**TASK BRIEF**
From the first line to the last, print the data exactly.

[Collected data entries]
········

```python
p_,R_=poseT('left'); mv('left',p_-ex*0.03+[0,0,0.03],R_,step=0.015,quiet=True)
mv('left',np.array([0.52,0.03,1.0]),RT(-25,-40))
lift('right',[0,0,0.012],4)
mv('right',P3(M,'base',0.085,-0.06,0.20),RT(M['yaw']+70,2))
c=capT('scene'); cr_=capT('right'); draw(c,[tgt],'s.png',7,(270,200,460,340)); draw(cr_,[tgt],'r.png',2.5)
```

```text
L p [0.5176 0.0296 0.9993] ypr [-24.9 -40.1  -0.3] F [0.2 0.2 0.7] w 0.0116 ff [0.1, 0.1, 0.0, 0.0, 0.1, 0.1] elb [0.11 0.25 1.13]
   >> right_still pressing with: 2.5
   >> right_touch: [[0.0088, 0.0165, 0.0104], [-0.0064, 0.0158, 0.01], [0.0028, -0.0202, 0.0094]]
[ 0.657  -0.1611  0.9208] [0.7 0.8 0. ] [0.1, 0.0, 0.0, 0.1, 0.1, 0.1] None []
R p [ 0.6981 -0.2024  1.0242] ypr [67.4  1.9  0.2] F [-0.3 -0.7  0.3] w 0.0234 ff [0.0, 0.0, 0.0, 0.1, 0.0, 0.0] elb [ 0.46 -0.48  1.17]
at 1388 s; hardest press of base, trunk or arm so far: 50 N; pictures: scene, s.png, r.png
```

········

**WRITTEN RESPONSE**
```python
p_,R_=poseT('left'); mv('left',p_-ex*0.03+[0,0,0.03],R_,step=0.015,quiet=True)
mv('left',np.array([0.52,0.03,1.0]),RT(-25,-40))
lift('right',[0,0,0.012],4)
mv('right',P3(M,'base',0.085,-0.06,0.20),RT(M['yaw']+70,2))
c=capT('scene'); cr_=capT('right'); draw(c,[tgt],'s.png',7,(270,200,460,340)); draw(cr_,[tgt],'r.png',2.5)
```

```text
L p [0.5176 0.0296 0.9993] ypr [-24.9 -40.1  -0.3] F [0.2 0.2 0.7] w 0.0116 ff [0.1, 0.1, 0.0, 0.0, 0.1, 0.1] elb [0.11 0.25 1.13]
   >> right_still pressing with: 2.5
   >> right_touch: [[0.0088, 0.0165, 0.0104], [-0.0064, 0.0158, 0.01], [0.0028, -0.0202, 0.0094]]
[ 0.657  -0.1611  0.9208] [0.7 0.8 0. ] [0.1, 0.0, 0.0, 0.1, 0.1, 0.1] None []
R p [ 0.6981 -0.2024  1.0242] ypr [67.4  1.9  0.2] F [-0.3 -0.7  0.3] w 0.0234 ff [0.0, 0.0, 0.0, 0.1, 0.0, 0.0] elb [ 0.46 -0.48  1.17]
at 1388 s; hardest press of base, trunk or arm so far: 50 N; pictures: scene, s.png, r.png
```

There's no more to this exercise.